En bref
Solaire : le juge administratif précise son contrôle de la prévention des atteintes aux espèces protégées pour un projet de centrale solaire sur un site pollué (CAA Marseille, 19 mars 2026, n°24MA01751 – Jurisprudence cabinet)
Qu’est-ce qu’un « avocat en droit de l’environnement » ? Nos réponses sur l’accès, l’exercice et l’évolution du métier
📢 [𝐰𝐞𝐛𝐢𝐧𝐚𝐢𝐫𝐞] La dérogation espèces protégées : matinale du droit de l’environnement exceptionnelle ce jeudi 12 mars 2026
Programmation pluriannuelle de l’énergie (PPE 3) : ce qu’il faut retenir des objectifs en matière de biogaz
Solaire : une nouvelle modification de l’obligation de solarisation ou de végétalisation des parcs de stationnement (loi de simplification du droit de l’urbanisme et du logement)
L’obligation d’installer des procédés de production d’énergie renouvelable ou des dispositifs végétalisés sur les toitures de certains bâtiments ou sur des parcs de stationnement n’en finit pas d’être revue et corrigée par le législateur. Ce 15 octobre 2025, l’Assemblée nationale a définitivement adopté la proposition de loi de simplification du droit de l’urbanisme et du logement qui comporte, une fois de plus, des dispositions destinées à modifier et à assouplir la mise en œuvre de l’obligation de couverture des parcs de stationnement extérieurs par des ombrières. Une loi de simplification qui contribue à accroître le nombre des règles de droit qui composent le cadre juridique – déjà très dense – relatif à l’équipement des toitures en procédés de production d’énergie renouvelable ou de dispositifs végétalisés. Présentation.
NB : la loi de simplification du droit de l’urbanisme et du logement doit encore être promulguée puis publiée au journal officiel avant d’entrer en vigueur.
Résumé
1. La loi de simplification du droit de l’urbanisme et du logement modifie le contenu de l’obligation de solarisation les parcs de stationnement extérieurs d’une superficie supérieure à 1 500 mètres carrés (article 40 de la loi n° 2023-175 du 10 mars 2023)

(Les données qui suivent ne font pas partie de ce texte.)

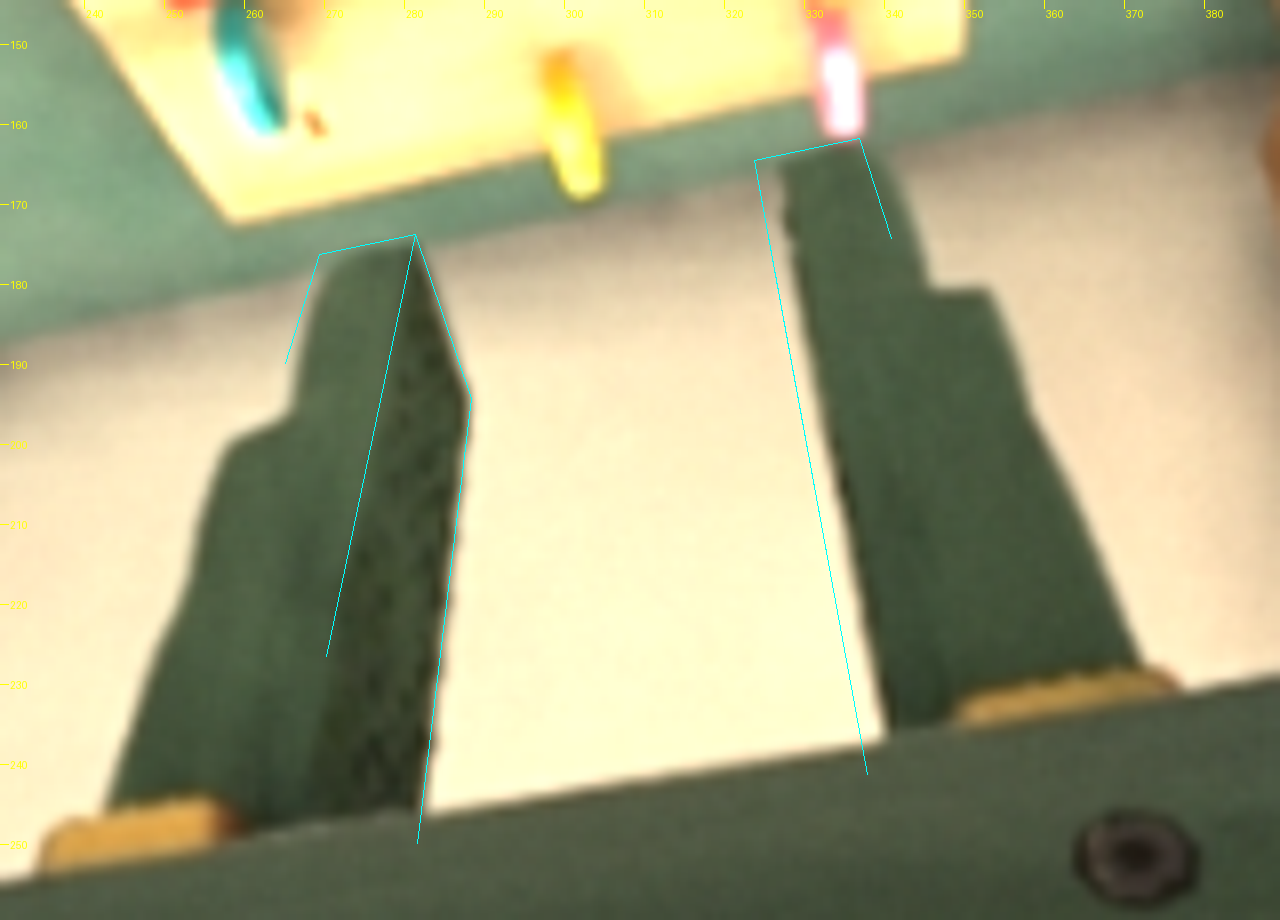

- Elle autorise, sur au moins la moitié de leur superficie, la pose de « procédés mixtes » ainsi composés : une part d’ombrières couvrant au moins 35 % de la moitié de la superficie de ces parcs et des dispositifs végétalisés concourant à l’ombrage de la surface restant à couvrir.
- Elle créé une exemption « en tout ou partie » de l’obligation de solarisation : soit le propriétaire installe des ombrières sur la moitié de la superficie de son parc de stationnement, soit il met en place un autre dispositif permettant une production équivalent à celle d’ombrières, sur tout ou partie de la surface à équiper.

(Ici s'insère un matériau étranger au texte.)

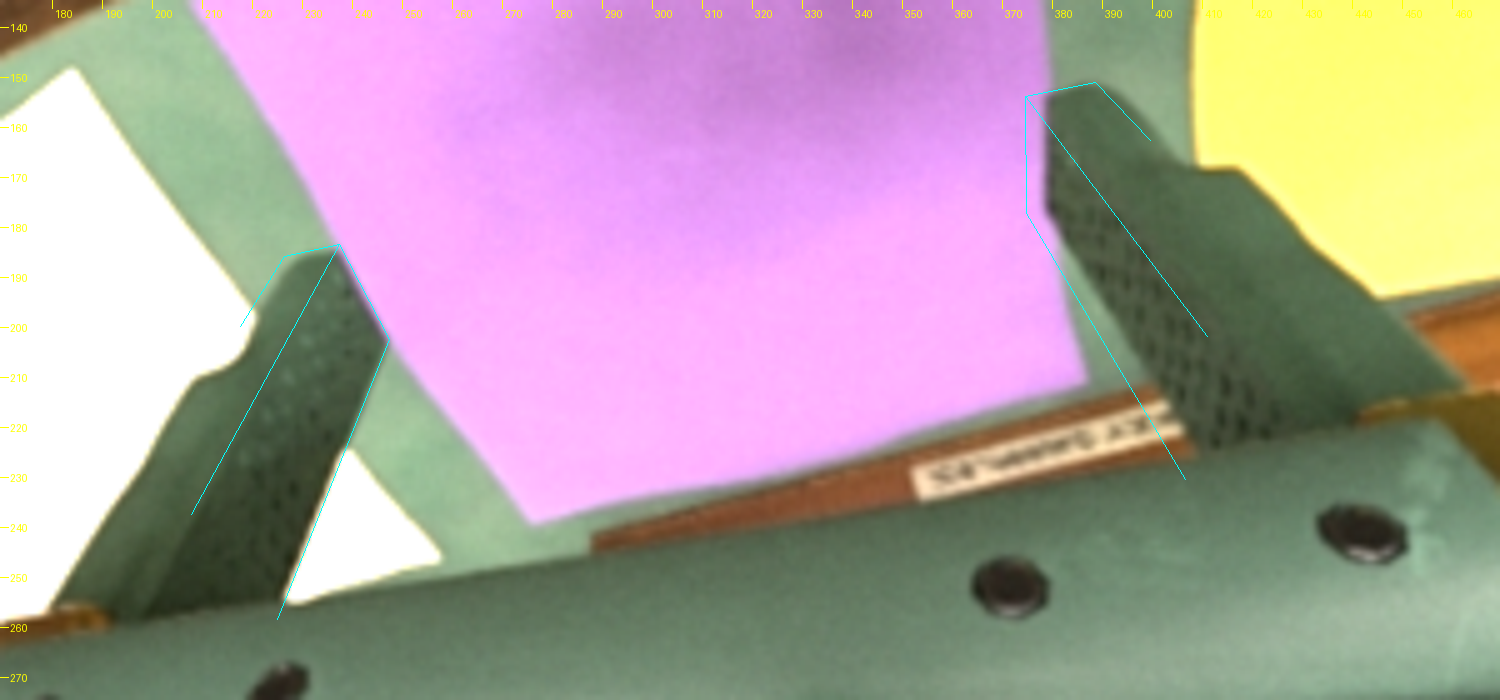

- Elle définit de nouveaux délais supplémentaires de mise en œuvre de l’obligation de solarisation pour les parcs de stationnement extérieurs qui ne sont pas gérés en concession ou en délégation de service public.
2. La loi de simplification du droit de l’urbanisme et du logement précise qu’un PLU ne peut pas interdire ou limiter l’installation de dispositifs de solarisation ou de végétalisation des parcs de stationnement de plus de 500 mètres carrés
Commentaire
A titre liminaire, il convient de rappeler que le cadre juridique de l’obligation de solarisation ou de végétalisation des toitures et parcs de stationnement est principalement composé des dispositions législatives suivantes :
- L’article 101 de la loi « climat et résilience » n°2021-1104 du 22 août 2021, codifié à l’article L.171-4 du code de la construction et de l’habitation, a créé une obligation d’équipement par un procédé de production d’énergies renouvelables ou un système de végétalisation, applicable aux projets de constructions de bâtiments et de parcs de stationnement
- L’article 41 de la loi « APER » n°2023-175 du 10 mars 2023 relative à l’accélération de la production d’énergies renouvelables a modifié les dispositions de l’article L171-4 du code de la construction et de l’habitation afin d’étendre le champ d’application de l’obligation à d’autres types de constructions de bâtiments.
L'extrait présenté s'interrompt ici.